Neighbours (from left) Felix Drissner-Devine, Meleseke Nightingale, Sahra Smith and Elaine Gallagher are appalled. Photo / Jason Oxenham
Neighbours stunned to learn they won’t get any chance to object to
St Lukes almost doubling in size.
Owners of a popular Auckland shopping mall are trying to push through plans to almost double its size, without the public being able to have a say.
An Auckland Council committee this week considered an application by international shopping-centre giant Scentre for the expansion of St Lukes to be non-notified (considered without calling for public input).
The council's decision will be based on the Resource Management Act, which says any consent does not need to be notified if the effects are "no more than minor".
The plans mean the mall goes from the size of just over five football fields to 11. Consent would see its 4ha of floor space grow to 7.7ha but a plan change allows it to go to 9.2ha.

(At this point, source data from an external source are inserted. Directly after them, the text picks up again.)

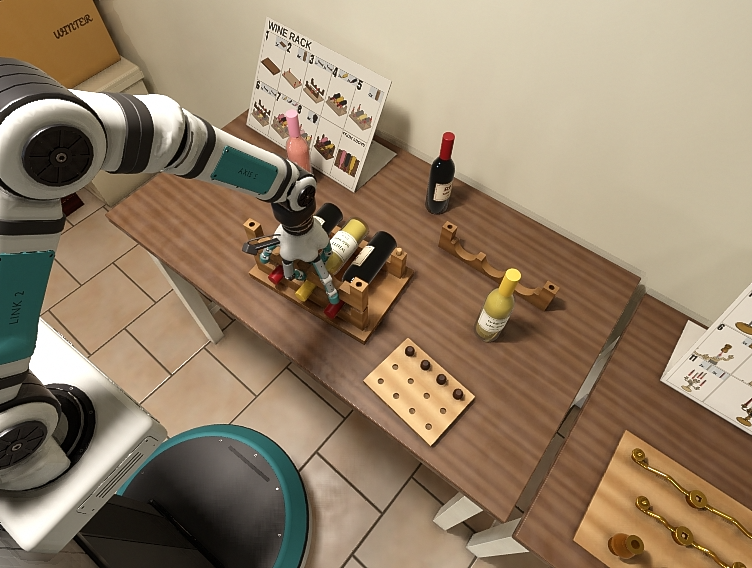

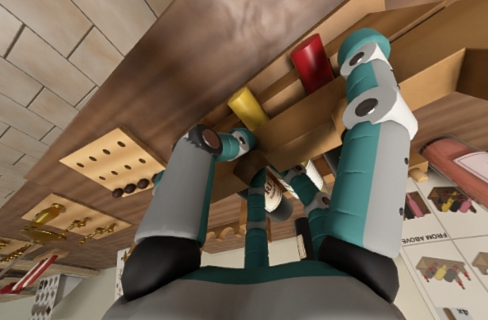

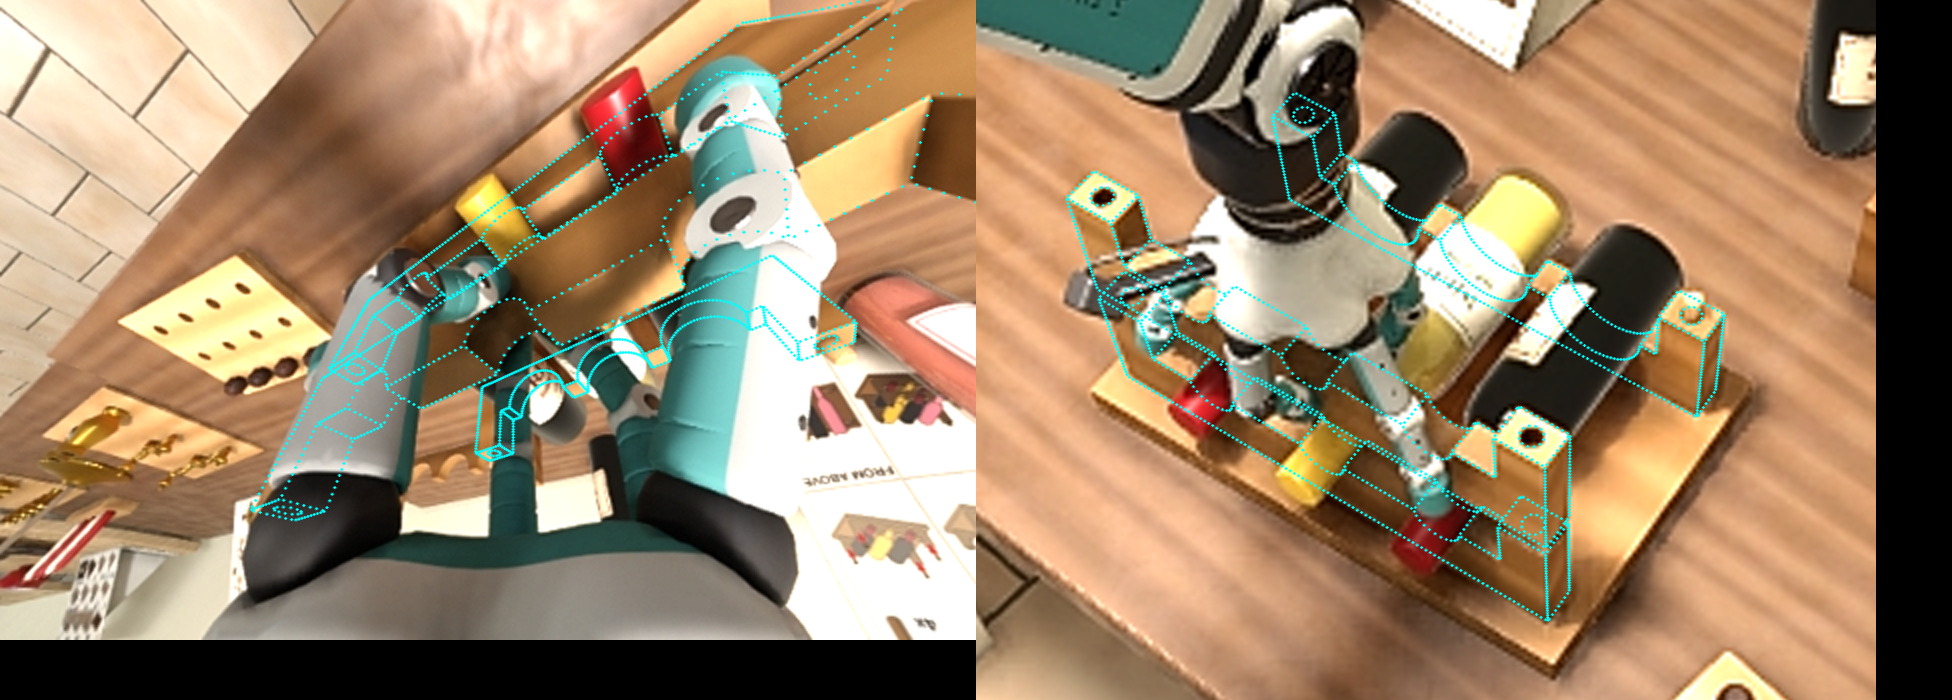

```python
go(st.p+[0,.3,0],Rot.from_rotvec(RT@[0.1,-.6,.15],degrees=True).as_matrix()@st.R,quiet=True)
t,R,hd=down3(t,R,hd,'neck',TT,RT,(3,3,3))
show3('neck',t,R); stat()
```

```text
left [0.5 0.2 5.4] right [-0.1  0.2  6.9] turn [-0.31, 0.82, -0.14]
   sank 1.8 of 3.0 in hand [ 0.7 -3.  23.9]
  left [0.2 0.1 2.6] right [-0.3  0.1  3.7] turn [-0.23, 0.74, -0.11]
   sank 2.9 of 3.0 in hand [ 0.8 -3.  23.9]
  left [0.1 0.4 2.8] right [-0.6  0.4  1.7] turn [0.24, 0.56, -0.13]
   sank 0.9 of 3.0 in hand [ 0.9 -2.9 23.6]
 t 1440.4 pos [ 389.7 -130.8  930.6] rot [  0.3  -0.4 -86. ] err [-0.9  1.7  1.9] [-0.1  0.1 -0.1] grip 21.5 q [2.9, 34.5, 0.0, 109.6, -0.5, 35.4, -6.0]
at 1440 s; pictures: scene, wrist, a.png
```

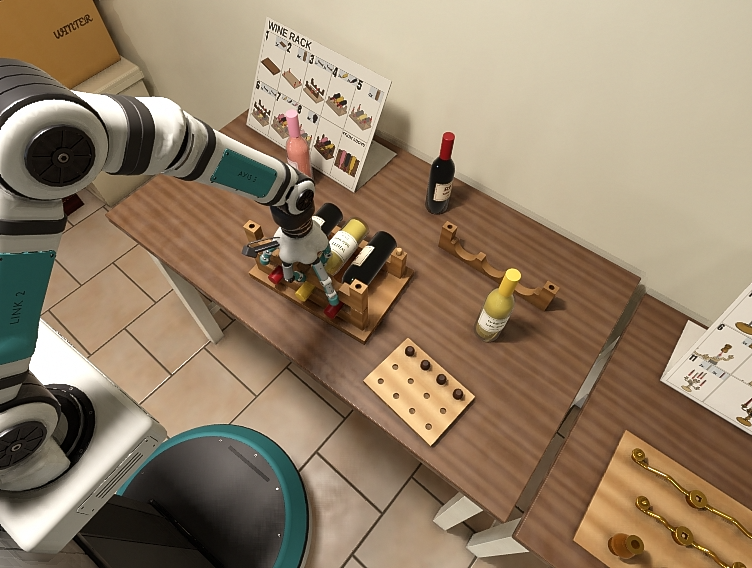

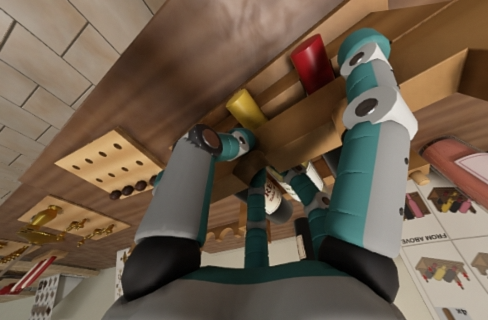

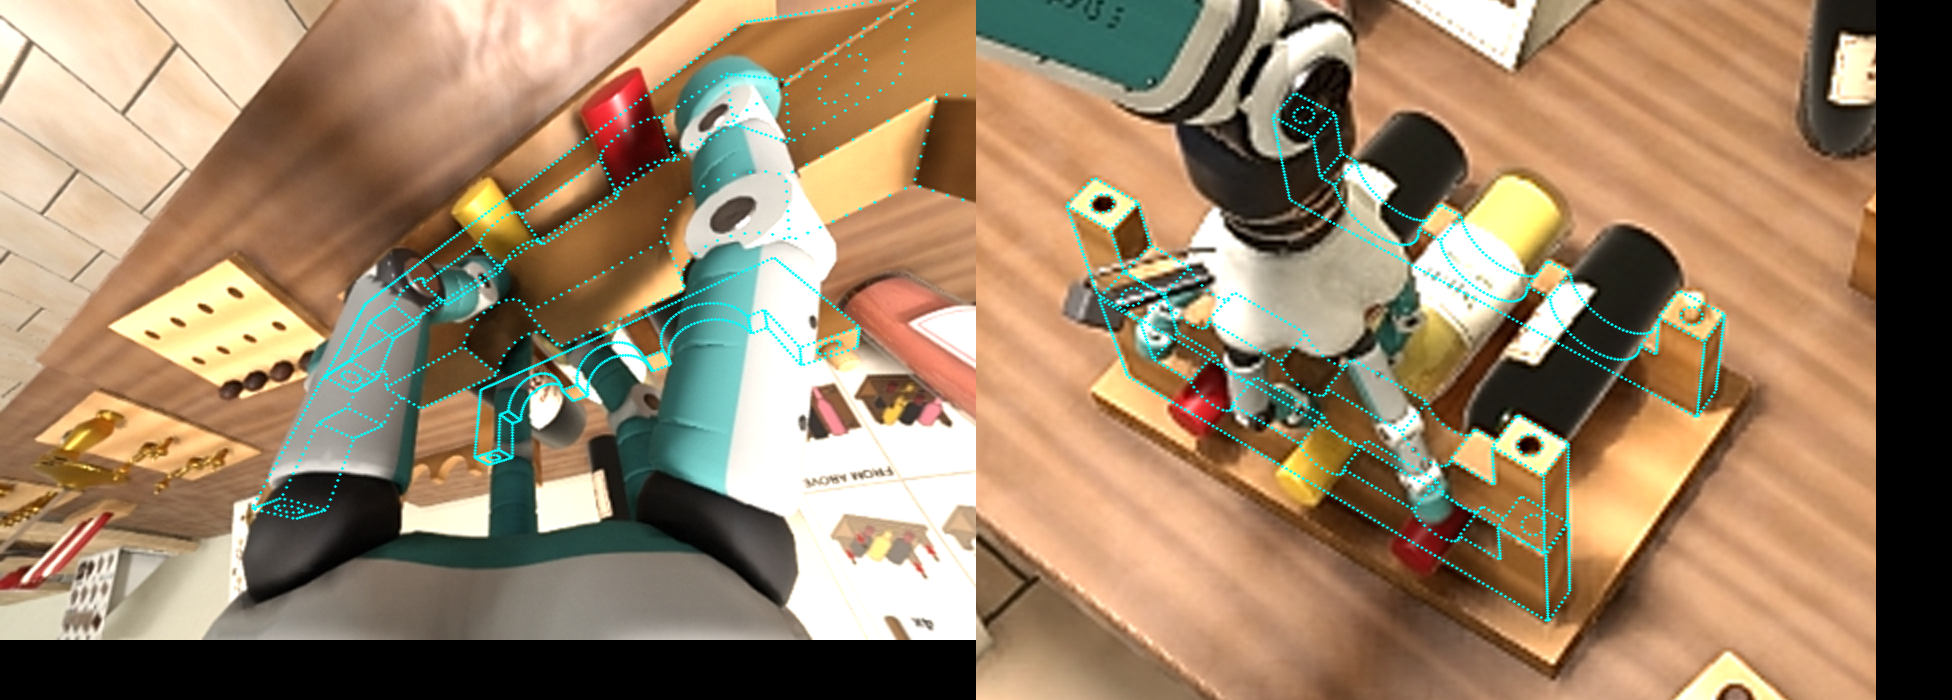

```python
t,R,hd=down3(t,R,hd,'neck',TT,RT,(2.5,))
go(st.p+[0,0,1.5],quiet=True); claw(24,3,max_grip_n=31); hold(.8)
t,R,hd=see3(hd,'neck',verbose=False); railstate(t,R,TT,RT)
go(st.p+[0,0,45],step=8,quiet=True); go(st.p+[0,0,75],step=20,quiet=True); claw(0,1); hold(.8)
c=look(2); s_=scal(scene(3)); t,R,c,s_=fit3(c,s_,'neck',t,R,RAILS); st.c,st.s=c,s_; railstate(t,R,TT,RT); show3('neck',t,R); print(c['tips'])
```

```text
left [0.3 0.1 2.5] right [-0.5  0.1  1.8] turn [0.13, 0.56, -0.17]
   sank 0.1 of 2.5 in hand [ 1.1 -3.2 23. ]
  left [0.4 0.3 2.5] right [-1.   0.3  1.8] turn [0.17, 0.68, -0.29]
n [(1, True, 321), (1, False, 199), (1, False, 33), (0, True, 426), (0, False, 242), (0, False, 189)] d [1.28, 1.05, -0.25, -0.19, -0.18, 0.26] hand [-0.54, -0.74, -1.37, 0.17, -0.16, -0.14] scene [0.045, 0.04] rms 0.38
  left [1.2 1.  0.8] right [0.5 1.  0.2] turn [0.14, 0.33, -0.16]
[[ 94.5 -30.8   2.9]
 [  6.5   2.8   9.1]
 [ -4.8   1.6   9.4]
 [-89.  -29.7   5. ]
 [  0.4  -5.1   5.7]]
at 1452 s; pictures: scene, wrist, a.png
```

Neighbours knew nothing of the non-notified application until the Weekend Herald told them. Many want a say and are worried about noise, traffic, trees being removed, crime, nuisance, rubbish, parking and crowds.
Elaine Gallagher of the St Lukes Community Group lives on quiet Aroha Ave, set to become an entranceway into a vastly expanded mall. She was appalled to hear of the non-notified application.
"I think it should be notified. The impact here is greatest," she said of the properties opposite her. Many have been owned by Scentre for years and will be demolished.
Neighbours Felix Drissner-Devine, Meleseke Nightingale and Sahra Smith were stunned. Mr Drissner-Devine grew up in the street and said he enjoyed the peace and quiet.
Councillor Linda Cooper, who chaired the hearings committee on Tuesday, said no decision would be out until next week.
Albert Eden Local Board chairman Peter Haynes said the public was being shut out and expansion would gut Mt Albert and Pt Chevalier's shopping strips. Dr Haynes said that a few years ago, Westfield - now Scentre - was granted a plan change to almost double the mall, subject to resource consent.
"The problem now is that, like many developers, Scentre is 'salami-ing' the resource consenting, doing it bit by bit. The board has objected to this and said that Westfield should not be allowed to game the system in this way.
"This approach - by allowing the development to be consented incrementally and without notification - prevents the local people from having their opportunity to submit against any aspects that they are unhappy with.
"We were told when the plan change went through that that was okay, because people would get to submit in the resource consenting process - another broken promise to the people of Albert-Eden."
Councillors Cathy Casey and Graeme Easte pushed for notification at this week's meeting and Dr Casey was particularly annoyed the hearings committee closed its doors and excluded her from deliberations because she is not a committee member.
"Both of us also questioned the accuracy of the traffic modelling, and how more cars aren't going to have any more than minor effects on an already congested road."
David Drew, Scentre (New Zealand) development executive, said the business was following the usual planning practice on St Lukes.
"As part of our standard development practice, we have lodged a resource consent with council which involves a proposed future development of the centre... This consent follows the plan change [i.e. rezoning] granted in 2011. The plan change involved approval of the proposed full masterplan for the entire site. The current consent is but a component of the full masterplan."
Mr Drew said the change would help the mall to become the retail focus of a town centre, as envisaged by the council's Unitary Plan.
He said St Lukes residents had been given every opportunity to voice their objections during the earlier re-zoning process, which resulted in written consent from residents for the plan change to proceed.
Scentre owns the 8.39ha mall site including surrounding land and has long planned the expansion, having bought up neighbouring properties. It views the wider area as having a high retail spend capacity, containing some of NZ's wealthiest populations.
Planning consultant Vaughan Smith for Scentre told the hearings committee that St Lukes had been developed at a time when inward-facing malls were considered acceptable.
The private plan change rezoned neighbouring land, enabling Scentre to double the maximum gross floor area to 92,500sq m, including 15,000sq m for offices. Scentre also wants St Lukes to become a more open centre.
Council senior resource consent project manager Tracey Grant recommended the applications be processed on a non-notified basis.